The consensus estimate for 2025 earnings per share indicates a year-over-year increase of 4.5% from the consensus estimate of 2024. The consensus estimate for 2025 revenues is pinned at $8.41 billion, implying a year-over-year improvement of 7.2% from the consensus mark of 2024.
Zacks Rank & Price Performance
AFG currently carries a Zacks Rank #3 (Hold). Year to date, the stock has gained 15.1% compared with the industry’s growth of 16.2%.
Image Source: Zacks Investment Research
Style Score
American Financial has a VGM Score of B. The VGM Score helps identify stocks with the most attractive value, best growth and the most promising momentum.
Business Tailwinds
The company’s Property and Casualty (P&C) Insurance segment should benefit from business opportunities, growth in the surplus lines and excess liability businesses, rate increases and higher retentions in renewal business, which boost premium growth.
The company assumes 8% growth in net written premiums for 2024 compared with 2023. For 2024, American Financial expects that performance in line with the assumptions underlying the 2024 business plan would result in core operating earnings per share of approximately $11.
AFG witnessed average renewal pricing across the entire P&C Group. It intends to maintain satisfactory rates in P&C renewal pricing going forward. Average renewal pricing across the P&C Group, excluding workers’ compensation, grew around 7% for the fourth quarter of 2023, which was in line with renewal rates in the previous quarter. This is the 30th consecutive quarter to report overall renewal rate increases.
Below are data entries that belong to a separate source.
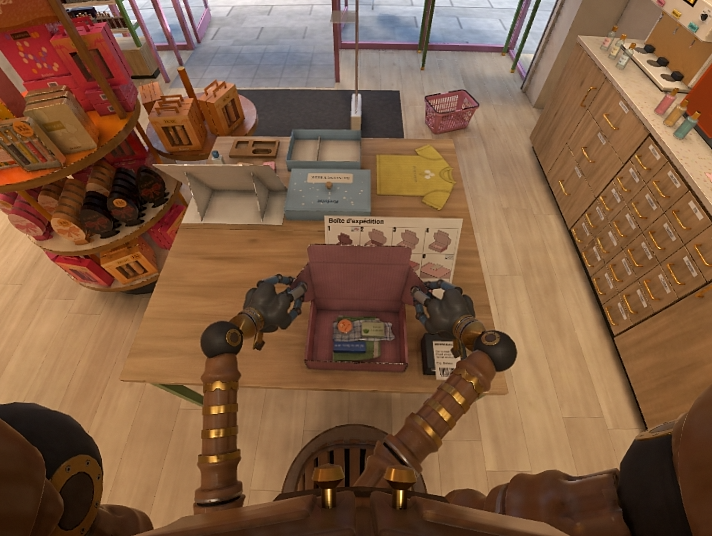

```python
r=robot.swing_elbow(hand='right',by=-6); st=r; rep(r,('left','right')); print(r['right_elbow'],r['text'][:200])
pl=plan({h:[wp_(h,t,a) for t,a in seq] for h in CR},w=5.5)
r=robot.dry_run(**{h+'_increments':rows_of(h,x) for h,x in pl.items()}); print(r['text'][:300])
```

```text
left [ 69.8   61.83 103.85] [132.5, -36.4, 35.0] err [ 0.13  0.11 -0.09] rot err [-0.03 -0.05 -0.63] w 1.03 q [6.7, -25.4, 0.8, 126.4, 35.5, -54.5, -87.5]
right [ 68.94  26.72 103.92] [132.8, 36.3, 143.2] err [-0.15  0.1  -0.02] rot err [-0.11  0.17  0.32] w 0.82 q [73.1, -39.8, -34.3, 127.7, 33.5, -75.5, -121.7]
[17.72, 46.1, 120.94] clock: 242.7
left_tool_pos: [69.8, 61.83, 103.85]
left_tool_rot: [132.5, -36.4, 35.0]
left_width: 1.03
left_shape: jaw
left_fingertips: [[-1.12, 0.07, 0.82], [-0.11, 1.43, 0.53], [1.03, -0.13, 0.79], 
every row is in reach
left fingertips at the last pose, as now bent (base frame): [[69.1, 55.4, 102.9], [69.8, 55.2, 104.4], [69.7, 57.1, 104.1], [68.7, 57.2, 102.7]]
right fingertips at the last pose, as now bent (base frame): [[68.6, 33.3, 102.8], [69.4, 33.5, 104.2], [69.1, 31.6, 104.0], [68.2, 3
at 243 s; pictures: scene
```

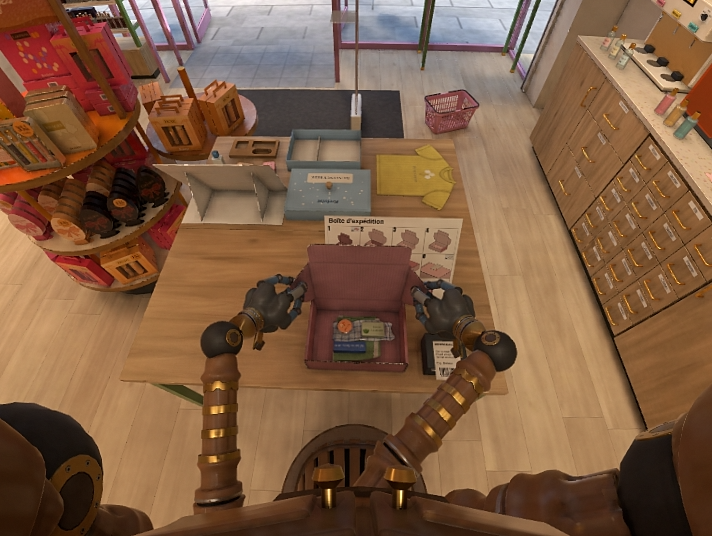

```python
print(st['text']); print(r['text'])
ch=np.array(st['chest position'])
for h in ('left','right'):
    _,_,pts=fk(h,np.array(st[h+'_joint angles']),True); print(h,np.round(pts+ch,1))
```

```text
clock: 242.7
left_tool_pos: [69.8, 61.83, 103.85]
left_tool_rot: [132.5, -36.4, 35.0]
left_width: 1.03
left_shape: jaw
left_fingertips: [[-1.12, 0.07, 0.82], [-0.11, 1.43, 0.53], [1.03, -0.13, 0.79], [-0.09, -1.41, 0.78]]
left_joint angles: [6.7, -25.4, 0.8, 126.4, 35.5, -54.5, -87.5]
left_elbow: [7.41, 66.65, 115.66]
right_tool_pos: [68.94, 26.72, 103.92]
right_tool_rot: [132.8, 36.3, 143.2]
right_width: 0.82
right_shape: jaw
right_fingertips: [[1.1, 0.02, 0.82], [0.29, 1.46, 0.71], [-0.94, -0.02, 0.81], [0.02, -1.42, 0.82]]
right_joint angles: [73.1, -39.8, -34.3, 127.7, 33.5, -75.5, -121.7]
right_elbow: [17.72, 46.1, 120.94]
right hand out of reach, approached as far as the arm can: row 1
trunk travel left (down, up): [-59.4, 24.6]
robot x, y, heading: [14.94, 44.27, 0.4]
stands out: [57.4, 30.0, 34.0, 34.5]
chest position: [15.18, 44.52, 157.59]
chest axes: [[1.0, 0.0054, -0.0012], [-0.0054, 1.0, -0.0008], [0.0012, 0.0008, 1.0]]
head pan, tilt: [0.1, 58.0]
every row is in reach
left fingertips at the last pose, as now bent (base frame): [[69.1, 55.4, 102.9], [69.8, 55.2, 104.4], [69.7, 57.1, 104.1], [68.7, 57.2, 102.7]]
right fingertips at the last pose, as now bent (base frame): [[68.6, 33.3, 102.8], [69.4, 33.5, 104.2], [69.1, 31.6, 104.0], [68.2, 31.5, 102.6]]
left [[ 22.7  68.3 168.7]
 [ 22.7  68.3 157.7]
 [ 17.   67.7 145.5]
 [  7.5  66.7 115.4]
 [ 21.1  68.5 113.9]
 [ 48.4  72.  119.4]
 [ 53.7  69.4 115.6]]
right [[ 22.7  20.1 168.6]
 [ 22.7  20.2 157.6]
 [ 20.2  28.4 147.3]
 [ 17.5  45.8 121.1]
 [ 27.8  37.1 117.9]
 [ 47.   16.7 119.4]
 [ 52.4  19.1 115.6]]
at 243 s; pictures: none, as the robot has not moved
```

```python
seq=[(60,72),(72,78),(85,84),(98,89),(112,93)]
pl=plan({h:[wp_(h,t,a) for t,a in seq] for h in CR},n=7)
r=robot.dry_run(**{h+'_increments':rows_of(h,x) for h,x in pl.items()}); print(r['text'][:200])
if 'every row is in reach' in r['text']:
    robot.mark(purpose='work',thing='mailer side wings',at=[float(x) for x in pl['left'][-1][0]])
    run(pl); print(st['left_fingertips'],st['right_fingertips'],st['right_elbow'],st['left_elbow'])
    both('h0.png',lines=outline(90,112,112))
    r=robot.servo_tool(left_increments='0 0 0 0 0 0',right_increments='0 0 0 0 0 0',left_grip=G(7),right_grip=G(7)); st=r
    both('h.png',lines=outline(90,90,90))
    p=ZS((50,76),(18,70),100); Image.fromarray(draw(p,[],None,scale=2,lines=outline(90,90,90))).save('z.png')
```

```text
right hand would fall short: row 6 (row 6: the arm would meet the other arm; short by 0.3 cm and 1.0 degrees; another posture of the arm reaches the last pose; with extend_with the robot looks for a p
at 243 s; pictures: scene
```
The company expects to achieve overall renewal rate increases in excess of prospective loss ratio trends to meet or exceed targeted returns.
The insurer’s combined ratio has been better than the industry’s average for more than two decades. The underwriting profit of the insurer is likely to increase on the back of higher profit in the workers’ compensation, excess and surplus, executive liability, mergers and acquisitions liability businesses and higher underwriting profit in the trade credit and financial institutions businesses.
American Financial has successfully increased its dividends in each of the last 18 years. The robust operating profitability at the P&C segment, stellar investment performance and effective capital management support effective shareholders return. AFG expects its operations to generate significant excess capital throughout the remainder of 2024, which provides ample opportunity for additional share repurchases or special dividends over the next year.
Stocks to Consider
Some better-ranked stocks from the insurance space are HCI Group, Inc. (HCI - Free Report) , Palomar Holdings, Inc. (PLMR - Free Report) and Axis Capital Holdings Limited (AXS - Free Report) . While HCI Group and Palomar Holdings sport a Zacks Rank #1 (Strong Buy) each, Axis Capital carries a Zacks Rank #2 (Buy) at present. You can see the complete list of today’s Zacks #1 Rank stocks here.
HCI Group has a solid track record of beating earnings estimates in each of the trailing four quarters, the average being 522.51%. Year to date, HCI has jumped 32.2%.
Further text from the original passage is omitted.